May be present in patients with secondary disease, (e.g., due to eosinophilic enteritis, celiac disease, tropical sprue).

short stature

May be present in patients with secondary disease due to celiac disease.

progressive disability

May be present in patients with secondary disease due to cystic fibrosis.

flushing

May be present in patients with secondary disease due to carcinoid syndrome.

sensory loss

May be present in patients with secondary disease due to diabetic gastropathy.

edema

May be present in patients with secondary disease due to kwashiorkor.

hair loss

May be present in patients with secondary disease; for example, chemotherapy use, colchicine use (for familial Mediterranean fever), radiation enteritis.

Risk factors

strong

African-American, Native American, Asian, Hispanic, or Jewish ethnicity

Primary hypolactasia is far more common in nonwhite people than white people, except for those of Jewish ancestry, due to higher frequencies of lactase nonpersistence in these populations.[2][9][10][11]

There is anecdotal evidence to suggest that individuals whose ancestors consumed large amounts of dairy products over very long periods have lactase persistence due to mutations, while those whose ancestors consumed small amounts of dairy products have lactase nonpersistence and develop lactose intolerance at variable ages.

adolescence and early adulthood

Typical age group of most patients presenting with primary lactase deficiency. Onset of intolerance symptoms is typically subtle and progressive over many years.

family history of lactase deficiency

A positive family history is common.

enteritis/gastroenteritis

Common cause of secondary disease, especially in individuals from developing countries.

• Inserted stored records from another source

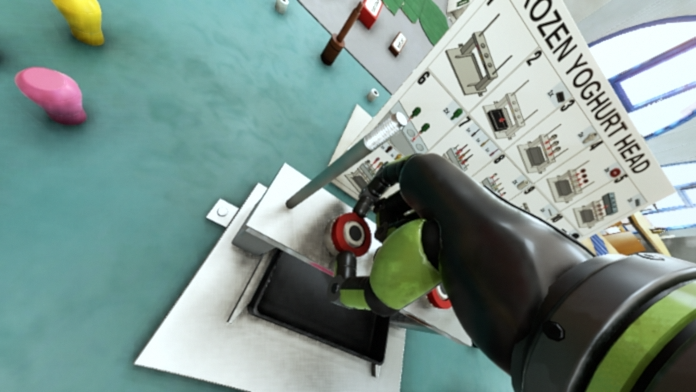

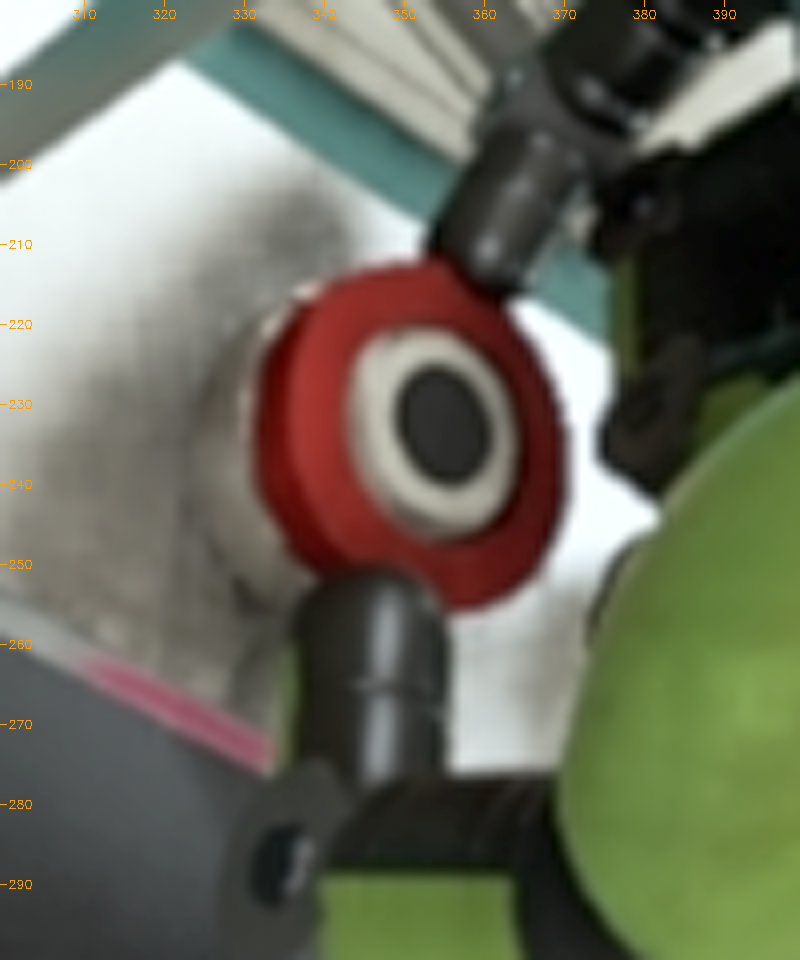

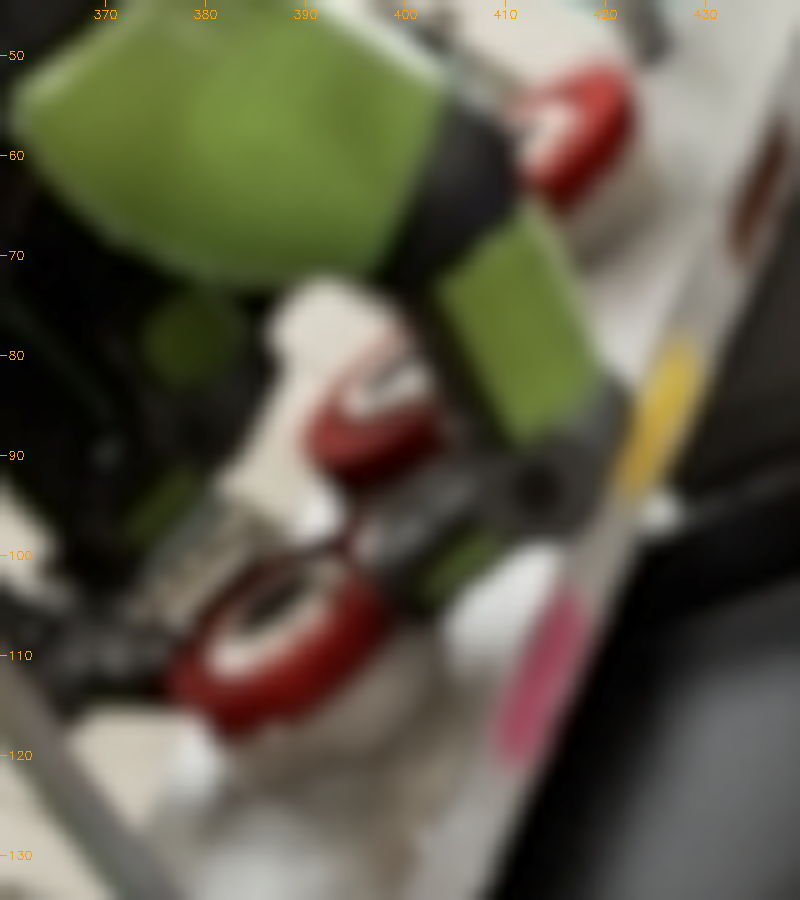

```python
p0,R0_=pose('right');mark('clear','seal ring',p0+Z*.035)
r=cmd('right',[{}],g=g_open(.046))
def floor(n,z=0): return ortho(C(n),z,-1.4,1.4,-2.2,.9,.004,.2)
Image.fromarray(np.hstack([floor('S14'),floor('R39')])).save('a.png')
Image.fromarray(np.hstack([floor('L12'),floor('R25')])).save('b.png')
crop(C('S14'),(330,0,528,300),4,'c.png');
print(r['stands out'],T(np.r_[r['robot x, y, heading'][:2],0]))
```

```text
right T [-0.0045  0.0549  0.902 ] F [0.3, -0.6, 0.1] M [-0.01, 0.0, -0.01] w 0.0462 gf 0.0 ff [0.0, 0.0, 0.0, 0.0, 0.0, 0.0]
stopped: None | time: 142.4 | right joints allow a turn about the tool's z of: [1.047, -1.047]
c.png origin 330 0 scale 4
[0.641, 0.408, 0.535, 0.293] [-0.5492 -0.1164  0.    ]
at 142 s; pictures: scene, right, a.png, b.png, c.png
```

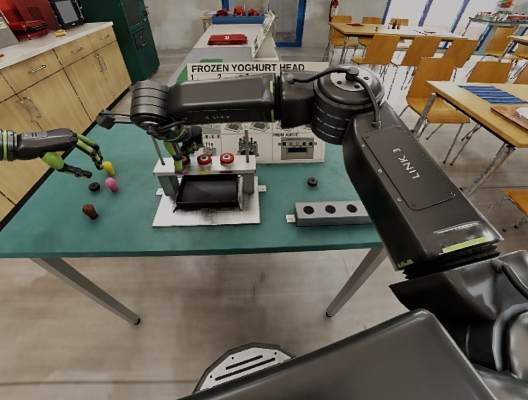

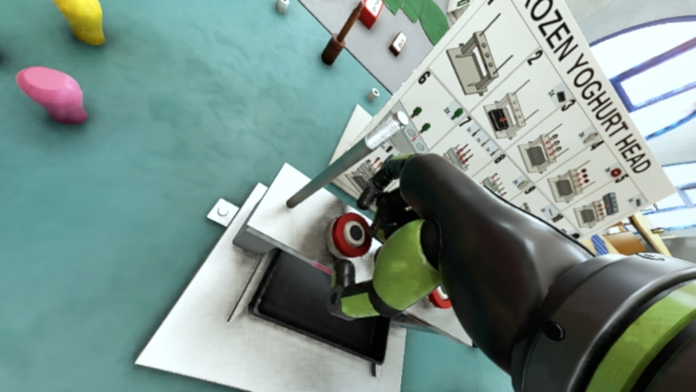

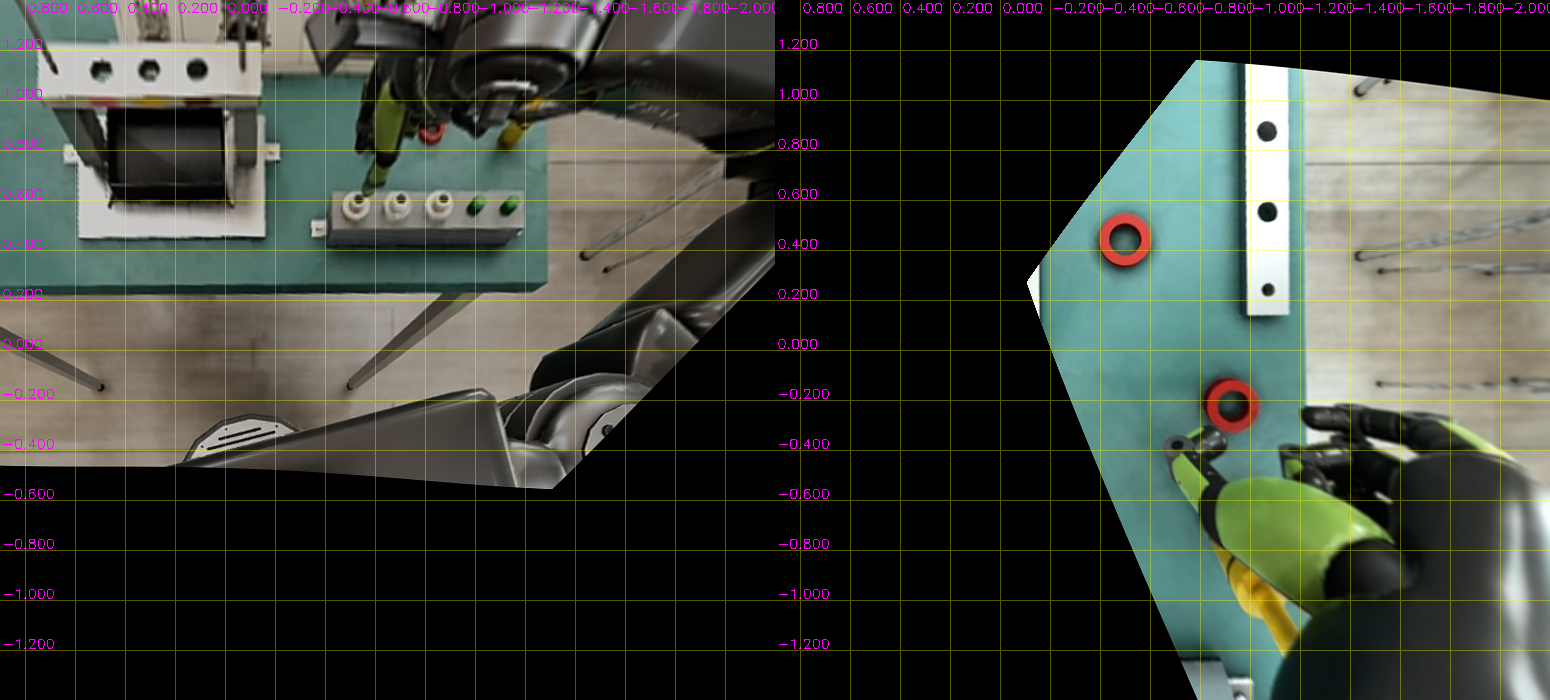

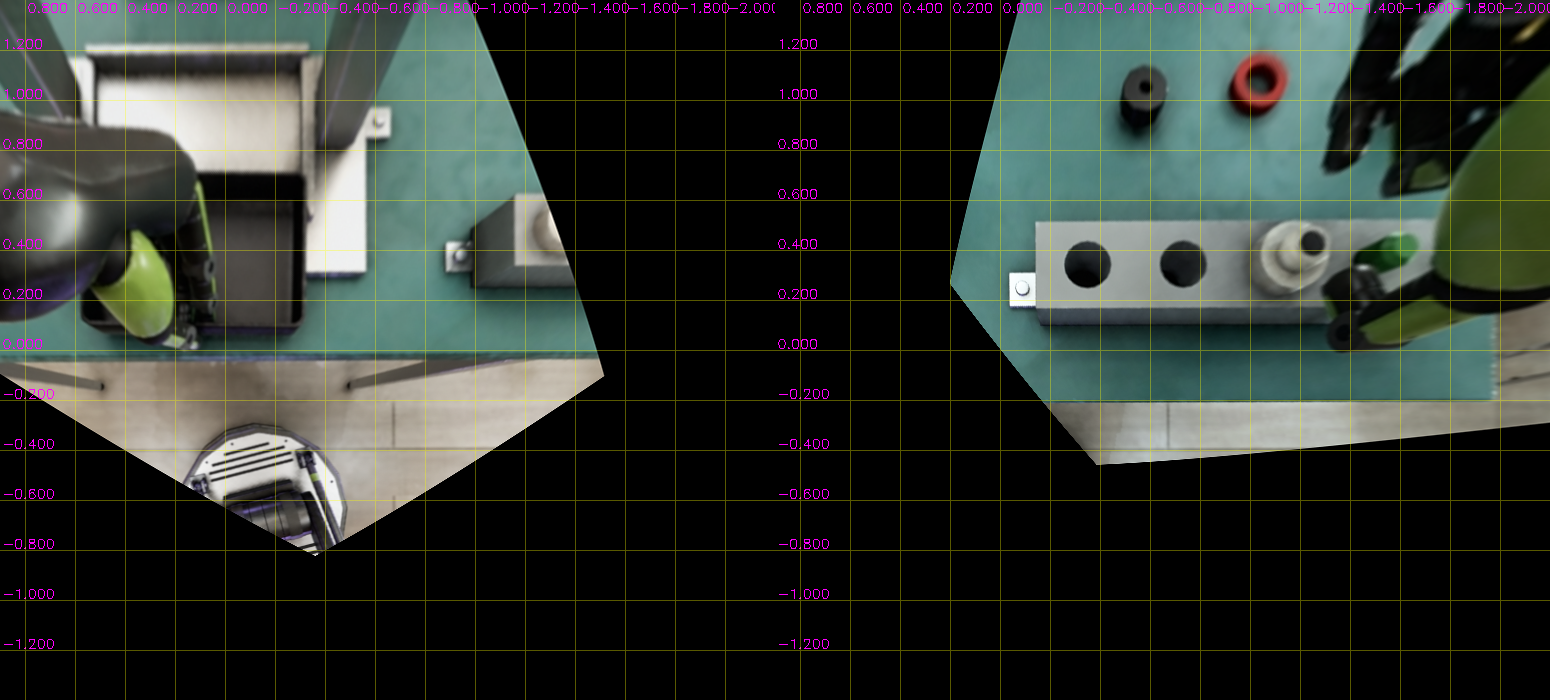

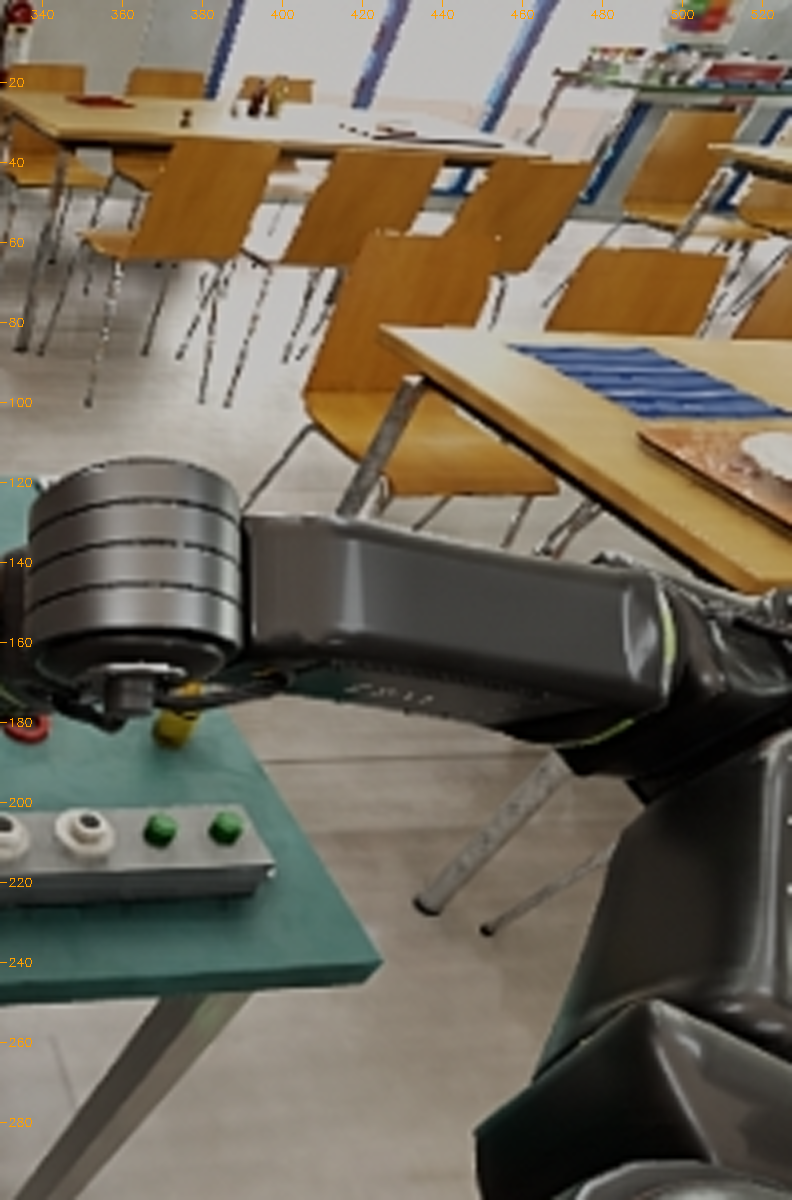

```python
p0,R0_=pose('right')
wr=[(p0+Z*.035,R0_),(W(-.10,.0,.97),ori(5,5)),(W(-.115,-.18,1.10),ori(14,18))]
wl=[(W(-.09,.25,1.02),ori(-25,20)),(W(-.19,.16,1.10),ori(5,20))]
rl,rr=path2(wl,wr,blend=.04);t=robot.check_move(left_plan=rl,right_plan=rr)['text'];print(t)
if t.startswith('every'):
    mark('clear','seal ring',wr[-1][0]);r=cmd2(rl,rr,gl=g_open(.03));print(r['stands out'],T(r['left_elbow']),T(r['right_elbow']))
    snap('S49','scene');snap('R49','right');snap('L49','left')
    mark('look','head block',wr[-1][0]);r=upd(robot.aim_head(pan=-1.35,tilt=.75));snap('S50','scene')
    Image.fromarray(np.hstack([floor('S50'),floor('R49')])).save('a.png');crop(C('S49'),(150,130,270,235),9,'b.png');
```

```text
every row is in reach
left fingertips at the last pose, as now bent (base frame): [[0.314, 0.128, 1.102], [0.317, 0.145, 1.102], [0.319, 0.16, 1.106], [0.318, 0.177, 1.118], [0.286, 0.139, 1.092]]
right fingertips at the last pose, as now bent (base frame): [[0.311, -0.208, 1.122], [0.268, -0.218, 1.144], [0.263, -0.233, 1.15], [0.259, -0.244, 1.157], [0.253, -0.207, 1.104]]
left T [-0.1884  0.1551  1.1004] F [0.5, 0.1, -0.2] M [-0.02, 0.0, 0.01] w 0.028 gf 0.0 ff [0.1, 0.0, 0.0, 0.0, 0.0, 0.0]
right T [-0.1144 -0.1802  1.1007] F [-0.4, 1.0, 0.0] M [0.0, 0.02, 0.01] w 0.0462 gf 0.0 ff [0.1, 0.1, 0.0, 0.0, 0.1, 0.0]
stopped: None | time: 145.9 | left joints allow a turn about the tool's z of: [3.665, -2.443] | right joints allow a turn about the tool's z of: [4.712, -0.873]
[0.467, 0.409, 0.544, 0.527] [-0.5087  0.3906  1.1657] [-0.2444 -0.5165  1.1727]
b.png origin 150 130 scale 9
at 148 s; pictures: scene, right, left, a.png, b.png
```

comorbid predisposing disease

HIV enteropathy, celiac disease, tropical sprue, Whipple disease, carcinoid syndrome, cystic fibrosis, diabetic gastropathy, kwashiorkor, Zollinger-Ellison syndrome, chemotherapy treatment, colchicine use (for familial Mediterranean fever), and radiation enteritis can all cause secondary disease.

history of irritable bowel syndrome diagnosis

Has very similar symptoms. Misdiagnosis can occur.[1][23][24]​ The conditions can also coexist.